New York Times #1
A Tart Berry Reintroduces Itself
For much of the last century most states banned commercial cultivation of black currants, which were brought here by early English settlers, because the bushes can carry a fungus that is lethal for many pine trees.
But since New York’s ban on black currant cultivation was lifted in 2003, a few farmers have started growing the dark purple berries, which are available in some farmers’ markets for the next week or so, and some chefs have been cooking with them.
At Dressler in Williamsburg, Brooklyn, the executive chef Polo Dobkin braises pork belly, slices and grills it, and then simmers the braising liquid with house-made black currant preserves. The browned meat, with a sumptuous ribbon of melting fat, is served over a frisée, arugula and orange salad, and drizzled with whole black currants in a savory meat reduction.
“It lends itself perfectly to pork,” Mr. Dobkin said of the black currant sauce, which echoes flavors he remembers from childhood visits to his mother’s family in Austria.
Austrians often serve currant sauces with game, just as the British serve roasts with Cumberland sauce — currants, or currant jelly, stewed with port, orange juice and zest. Red currants are usually used in Cumberland sauce, but black currants have a deeper flavor.
Greg Quinn worked to overturn a farming ban. Credit Jennifer May
“It’s perfectly balanced,” Mr. Dobkin said of the fruit. “It has a bit of sweetness and tartness to it, which cuts through fattier meats.”
Dalia Jurgensen, Dressler’s pastry chef, uses the berries to make a gorgeous purple sorbet. She simmers them with sugar and water and then strains them through a chinois before cooling and churning the liquor into a smooth tart ice that the restaurant serves as a refresher between courses and with pistachio biscotti for dessert.
Customers have responded well to the black currant dishes on Dressler’s menu — “plates come back clean,” Mr. Dobkin said — but many are not familiar with the berry.
Black currants and their juice have been used around the world for medicinal purposes. They are extremely high in vitamin C and other antioxidants. But despite their popularity in Europe, black currants are rarely seen in the United States, other than on backyard bushes, or in the liqueur crème de cassis. Black currant cultivation is still banned in several states.
But Mr. Dobkin said that even if black currants become more common, they may not be a taste that is easy to acquire. “I’m not sure how much it appeals to the average American palate,” he said. “It might be too tart.”
Indeed, even when black currants were more widely grown in America, some regarded them to be “of a stinking and somewhat loathing savour,” according to a 1925 book, “The Small Fruits of New York.”

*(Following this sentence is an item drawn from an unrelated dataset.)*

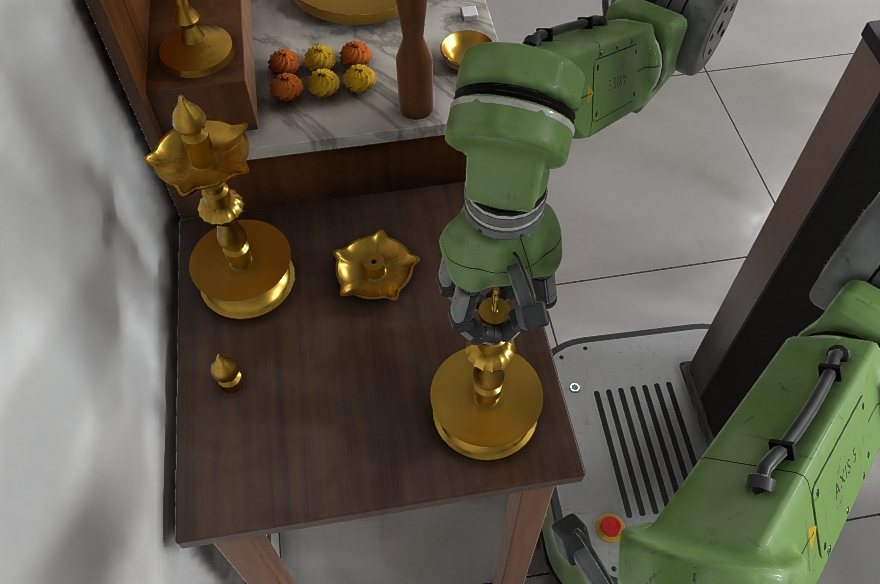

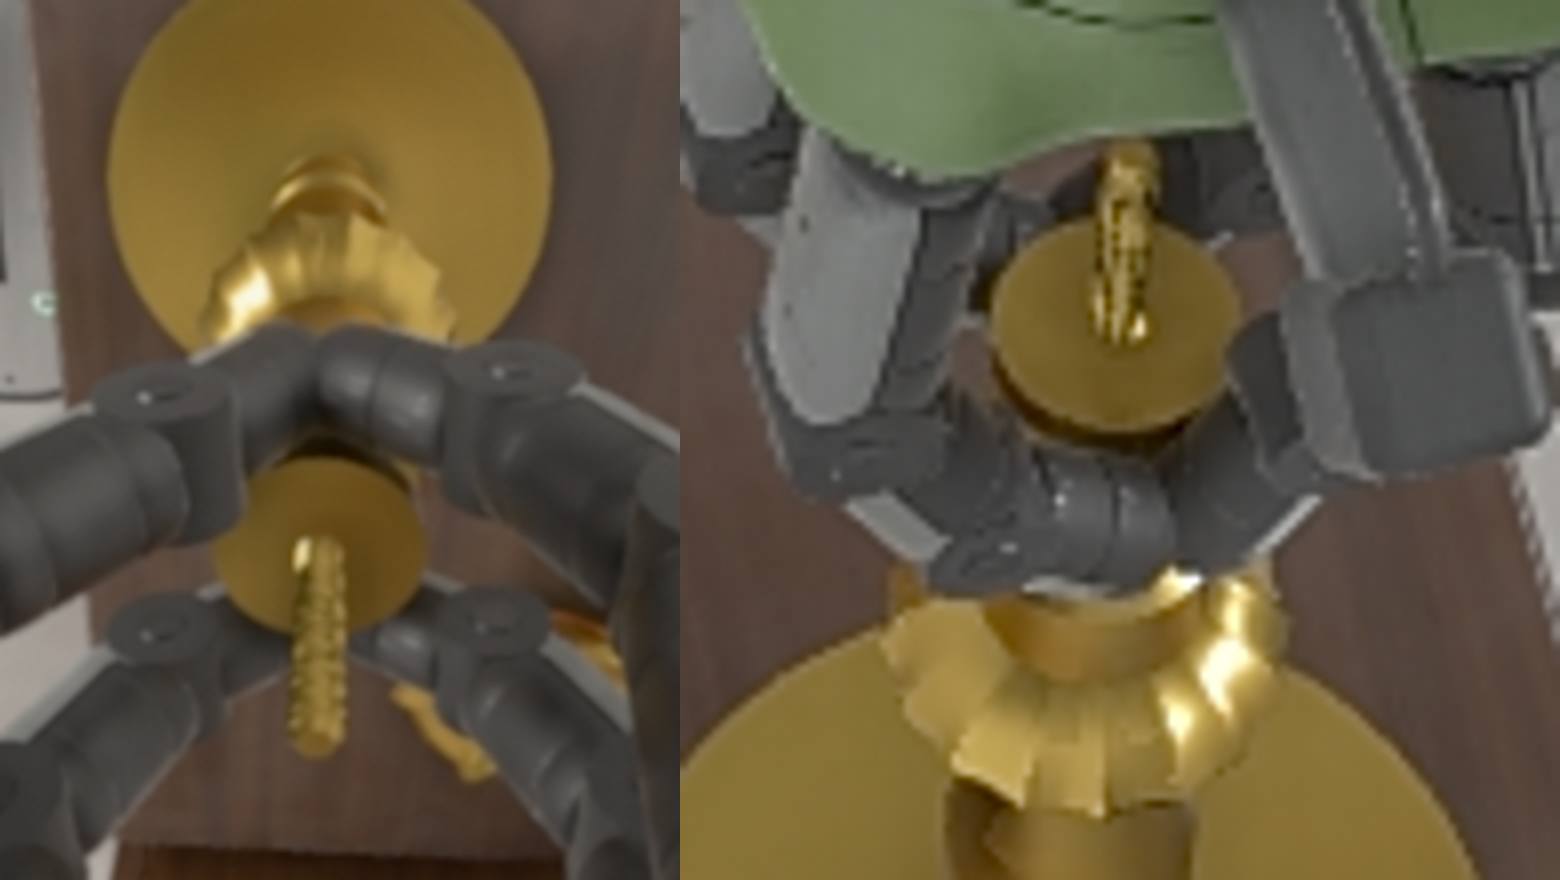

Red and white currants, the less tart, less complex and less nutritious siblings, were more popular. Still, red and white currants also lost their footing here over the last century.
In 1919, New York produced 3.3 million quarts of the nation’s 7.6-million-quart annual currant production. Now the United States currant crop is too small to be reported by the Agriculture Department, said Danny L. Barney, a horticulture professor and a fruit breeder at the University of Idaho who has been working to promote a currant industry in America. “People simply forgot about them,” he said. “There’s ignorance about what they are, and there are so many fruits available from all over the world at the supermarket.”
Dressler buys 5-pound bags of frozen black currants from Greg Quinn, an upstate farmer who lobbied successfully to overturn the black currant farming ban in New York. Mr. Quinn, who has 10,000 black currant bushes at his farm in Staatsburg, N.Y., along with almost 7,000 red, white and pink currant bushes, touts black currants’ health benefits and hopes they will become a high-value niche crop.
“What I’m trying to do is create a crop that farmers can actually make some money on,” Mr. Quinn said as he strode along his rows of black currant bushes.
He has helped other farms start black currant crops. And he imports black currants for his nationally distributed juice, CurrantC — a way to “prime the pump,” he said, by introducing Americans to the charms of black currants.
Mr. Quinn sells his own currants to restaurants and ice cream companies, including Van Leeuwen Artisan Ice Cream in Brooklyn, and he sells bags of frozen red and black currants by mail year-round from his Web site, currants.com. Five-pound bags are $15, and home winemakers can buy 50-pound bags for $275.
Red Jacket Orchards, a farm in the Finger Lakes region, has been growing red and black currants since the New York ban was lifted. The farm sells fresh currants at its farmers’ market stands, and buys black currants from a neighboring farm for an apple-black currant juice.
Another farm, Prospect Hill Orchards in Milton, N.Y., has been selling black, red and white currants at Greenmarkets in TriBeCa, at the Port Authority Bus Terminal and at Columbus Avenue and West 66th Street.
“I find that people don’t really know or understand them,” Joe Nicholson Jr., chief executive of Red Jacket, said of currants. “But every year we gain ground here.”